Après avoir passé son baccalauréat en 1902, Duhamel tout en commençant à s’adonner aux plaisirs de la littérature, commence ses études à la Faculté de médecine où il a parmi ses maîtres, un certain Dr Renon dont il se souviendra plus tard affectueusement : « Son infirmité n'était pas sans exercer une influence indirecte sur ses entreprises thérapeutiques. Tout le monde, en ce temps-là, prescrivait le cacodylate de soude en injections hypodermiques. M. Renon renonça presque tout de suite à ce bon médicament parce qu'il
ne pouvait en prononcer le nom sans de douloureux accrochages ». Ce professeur fit aussi comprendre à Duhamel que « les sciences de la vie sont souvent condamnées à de multiples tâtonnements » et « qu'il ne faut jamais rire des pratiques des ancêtres, que la médecine périodiquement reprend toujours les mêmes expériences en s'appuyant sur de nouvelles notions théoriques ».
« Ah, mon pauvre, qu’il est douloureux de gagner sa vie ! »
Puis après un stage d’obstétrique à l’hôpital Saint-Louis, arrive le temps des remplacements et on le retrouve à Prunay, dans le Cher, où il s’ennuie fermement écrivant à un de ses condisciples dans une lettre qu’il signe « Georges Duhamel, devenu pour les nécessités actuelles Dr Georges Duhamel » : « Ah, mon pauvre, qu’il est douloureux de gagner sa vie ! »
Le 25 novembre 1909, Duhamel présente sa thèse de médecine qui a pour sujet « L'acide thyminique dans la thérapeutique des maladies goutteuses ».
La même année, il se marie avec l’actrice Blanche Albane dont il aura trois fils, Antoine qui deviendra un célèbre compositeur , les deux autres épousant la carrière médicale : Bernard comme chirurgien pédiatre et Jean comme proctologue infantile.

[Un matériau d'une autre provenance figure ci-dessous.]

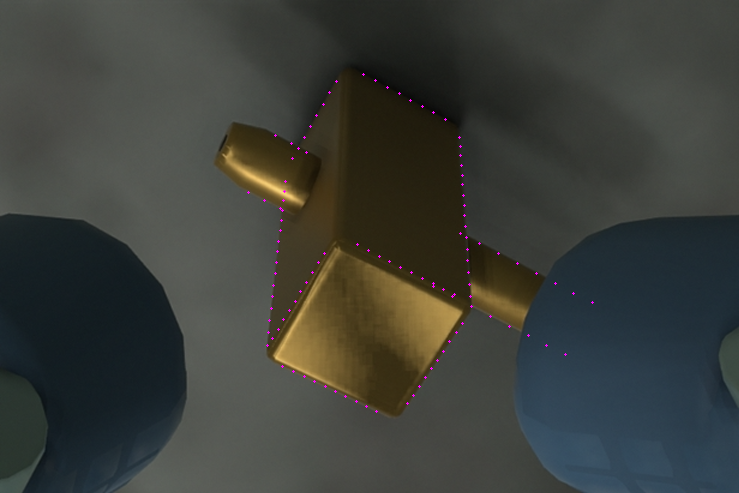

Duhamel avait dédié, outre ses parents, sa thèse à George Rebière, un pharmacien de première classe qui va le faire entrer à mi-temps au laboratoire Clin-Comar où il va travailler sur les métaux et métalloïdes en solution colloïdale.

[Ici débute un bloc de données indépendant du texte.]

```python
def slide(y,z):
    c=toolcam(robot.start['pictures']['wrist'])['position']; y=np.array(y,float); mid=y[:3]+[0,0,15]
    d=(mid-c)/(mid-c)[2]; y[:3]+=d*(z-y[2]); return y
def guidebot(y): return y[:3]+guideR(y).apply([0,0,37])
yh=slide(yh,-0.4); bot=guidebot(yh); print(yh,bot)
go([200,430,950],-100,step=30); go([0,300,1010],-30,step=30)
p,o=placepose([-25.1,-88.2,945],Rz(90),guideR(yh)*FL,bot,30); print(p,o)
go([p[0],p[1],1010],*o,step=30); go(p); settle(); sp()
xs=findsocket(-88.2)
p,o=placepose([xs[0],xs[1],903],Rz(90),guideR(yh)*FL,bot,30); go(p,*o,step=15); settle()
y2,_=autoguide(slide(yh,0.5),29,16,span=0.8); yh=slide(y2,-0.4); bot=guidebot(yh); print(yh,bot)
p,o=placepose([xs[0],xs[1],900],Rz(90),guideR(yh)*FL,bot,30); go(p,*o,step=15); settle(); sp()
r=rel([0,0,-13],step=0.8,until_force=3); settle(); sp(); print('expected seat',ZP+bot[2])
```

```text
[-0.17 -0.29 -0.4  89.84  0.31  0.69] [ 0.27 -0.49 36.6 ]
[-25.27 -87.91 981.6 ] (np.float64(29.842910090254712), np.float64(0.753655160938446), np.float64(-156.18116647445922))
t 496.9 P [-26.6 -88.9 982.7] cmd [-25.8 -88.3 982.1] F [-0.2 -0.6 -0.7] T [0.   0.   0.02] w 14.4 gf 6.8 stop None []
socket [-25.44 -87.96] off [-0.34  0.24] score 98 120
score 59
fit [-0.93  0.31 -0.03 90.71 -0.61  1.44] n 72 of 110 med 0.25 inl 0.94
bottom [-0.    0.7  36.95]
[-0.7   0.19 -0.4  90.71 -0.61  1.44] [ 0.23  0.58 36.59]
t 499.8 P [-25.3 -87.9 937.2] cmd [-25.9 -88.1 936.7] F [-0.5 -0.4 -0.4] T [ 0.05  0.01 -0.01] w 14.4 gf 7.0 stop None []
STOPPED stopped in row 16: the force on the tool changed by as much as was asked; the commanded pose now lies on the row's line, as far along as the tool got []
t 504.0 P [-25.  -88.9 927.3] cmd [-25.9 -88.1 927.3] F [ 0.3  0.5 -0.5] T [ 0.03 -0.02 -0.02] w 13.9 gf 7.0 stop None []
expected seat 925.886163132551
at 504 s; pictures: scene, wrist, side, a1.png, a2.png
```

« J’ai le grand bonheur et le grand honneur d’être médecin »
Mais, bientôt, en 1914, la première Guerre mondiale éclate et Duhamel s’engage dans l’active alors qu’il avait été auparavant réformé en raison de ses problèmes de vue. Pendant quatre ans, il va occuper les fonctions de médecin aide-major dans des unités d’auto-chirurgie, se retrouvant en plein cœur des combats comme à Verdun en 1916. Il expliquera bien plus tard les raisons de son engagement : « J'ai le grand bonheur, le grand honneur d'être médecin, d'avoir été tout au long de la Première Guerre employé comme médecin. Enfin, nommé officier dès le début des événements, je n'ai pas eu à souffrir de certaines épreuves qui, pour l'homme du rang, s'ajoutent à toutes les tristesses et toutes les humiliations de la guerre. Je n'ai pas été
parmi ceux de qui le terrible devoir était de donner la mort. Je n'ai donc pas le droit de me plaindre et je n'y ai pas songé. »
Rendu à la vie civile en 1918, Duhamel va désormais se consacrer à plein temps à son immense œuvre littéraire qui lui vaudra d’être élu à l’Académie Française le 21 novembre 1935 au fauteuil n° 30. Il sera également élu à l’Académie de médecine en 1937.